Food allergies are a common health care concern for individuals of all ages. While some reactions to food allergies are minor, severe symptoms can be debilitating. Unknown or undiagnosed food allergies have the potential to lead to anaphylaxis, a life-threatening allergic reaction that can cause severe breathing difficulties.
At Premier Allergy & Asthma, we’re here to help you or your child recognize, understand, and diagnose common food allergies with world-class care and long-term results. Contact us now at one of our 10 locations in central Ohio to schedule a consultation.
Anaphylaxis, also sometimes called anaphylactic shock, is an extremely serious allergic reaction. Initially, the symptoms may seem mild, but as it progresses, it can result in a swollen tongue, tight chest, breathing problems, difficulties speaking and swallowing, as well as dizziness or fainting. If you ever suspect that you may be going into anaphylactic shock, call 911 as soon as possible. Immediate treatment such as an EpiPen can also be used to reverse the dangerous symptoms of anaphylaxis.

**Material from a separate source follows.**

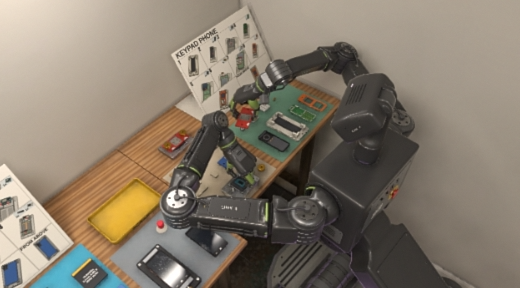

If you or your child has a serious food allergy that could result in anaphylaxis, an epinephrine auto-injector, also known as an EpiPen, will be prescribed. Epinephrine is a medicine that helps treat severe anaphylaxis, allowing for proper breathing and relieving the symptoms of anaphylaxis.

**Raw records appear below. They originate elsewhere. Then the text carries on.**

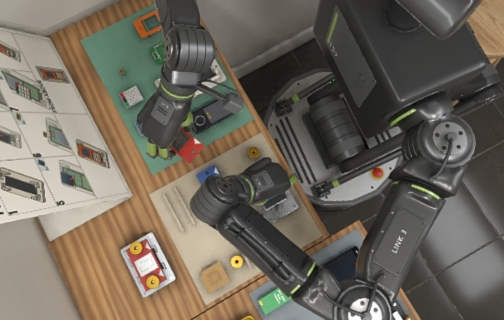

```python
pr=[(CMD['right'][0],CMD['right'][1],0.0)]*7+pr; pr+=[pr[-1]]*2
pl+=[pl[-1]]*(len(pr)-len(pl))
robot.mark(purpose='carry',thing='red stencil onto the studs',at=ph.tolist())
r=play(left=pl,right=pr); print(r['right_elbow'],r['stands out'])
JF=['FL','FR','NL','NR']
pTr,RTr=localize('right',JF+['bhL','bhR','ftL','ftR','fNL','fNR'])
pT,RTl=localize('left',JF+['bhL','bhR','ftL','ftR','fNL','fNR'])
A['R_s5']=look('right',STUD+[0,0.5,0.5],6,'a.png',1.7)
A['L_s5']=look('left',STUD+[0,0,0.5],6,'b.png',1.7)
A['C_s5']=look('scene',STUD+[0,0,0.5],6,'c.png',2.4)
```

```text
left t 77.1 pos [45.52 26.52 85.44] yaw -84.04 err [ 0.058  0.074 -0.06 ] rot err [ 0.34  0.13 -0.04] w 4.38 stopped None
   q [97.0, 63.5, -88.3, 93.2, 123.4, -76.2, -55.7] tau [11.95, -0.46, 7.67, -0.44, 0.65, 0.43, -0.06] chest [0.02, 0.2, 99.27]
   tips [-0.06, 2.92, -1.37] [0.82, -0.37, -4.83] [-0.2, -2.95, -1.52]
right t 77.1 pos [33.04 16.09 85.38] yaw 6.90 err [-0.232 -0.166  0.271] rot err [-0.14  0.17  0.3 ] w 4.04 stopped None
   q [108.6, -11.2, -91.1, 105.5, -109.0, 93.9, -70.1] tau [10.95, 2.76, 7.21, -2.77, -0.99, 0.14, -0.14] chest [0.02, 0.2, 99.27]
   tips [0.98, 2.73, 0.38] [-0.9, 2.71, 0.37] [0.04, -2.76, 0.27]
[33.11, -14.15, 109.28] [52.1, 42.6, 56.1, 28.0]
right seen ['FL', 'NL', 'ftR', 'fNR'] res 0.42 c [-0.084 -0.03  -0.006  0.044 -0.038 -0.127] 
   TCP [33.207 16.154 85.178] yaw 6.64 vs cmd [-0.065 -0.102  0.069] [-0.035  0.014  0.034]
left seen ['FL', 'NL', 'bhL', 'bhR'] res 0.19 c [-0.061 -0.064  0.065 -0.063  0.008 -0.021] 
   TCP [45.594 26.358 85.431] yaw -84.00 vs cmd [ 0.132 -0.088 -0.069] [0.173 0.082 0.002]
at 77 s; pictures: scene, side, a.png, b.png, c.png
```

While this is not a replacement for medical treatment and 911 should still be called in case of anaphylaxis, an EpiPen or similar auto-injector can be life-saving for people with serious food allergies. If you are prescribed an EpiPen, keep it nearby at all times, especially when you are exposed to foods that could cause a reaction.
Food allergy is primarily a clinical diagnosis based on a history of reproducible symptoms with ingestion of a triggering food, and skin or blood allergy testing is used to support the clinical diagnosis. Allergy skin and blood testing can have up to 50% false positive rates without a good supporting clinical history.
Introducing foods early is thought to protect against the development of food allergy later in life. The Learning Early About Peanut (LEAP) study from 2015 found that introducing peanut regularly at 4-6 months of age reduced the risk of peanut allergy by more than 80%! The American Academy of Pediatrics has therefore changed guidelines to advise early introduction of peanut at 4 to 6 months of age.
Food allergy and food intolerance/sensitivity are different diagnoses. What is classically thought of as food allergy involves an antibody called immunoglobulin E (IgE), which is produced by immune cells to bind to specific proteins and act as a signaling/sensor mechanism for the immune cells to "see" the protein, since immune cells do not have eyes/ears to detect proteins on their own. In a food allergy reaction, when the immune cells "see" the IgE bound to a food protein, the immune cells overreact and trigger a too much activation in the immune cells throughout the body, leading to release of inflammatory agents (such as histamine) which can cause what are termed "IgE-mediated" symptoms like hives/rash, swelling, stomach pain, vomiting, wheezing/cough, runny nose/congestion, itchy/watery/red eyes, and/or drop in blood pressure leading to dizziness/fainting. A combination of two or more of the above symptoms is considered anaphylaxis (systemic allergic reaction), which can be life-threatening and is treated with intramuscular epinephrine injection.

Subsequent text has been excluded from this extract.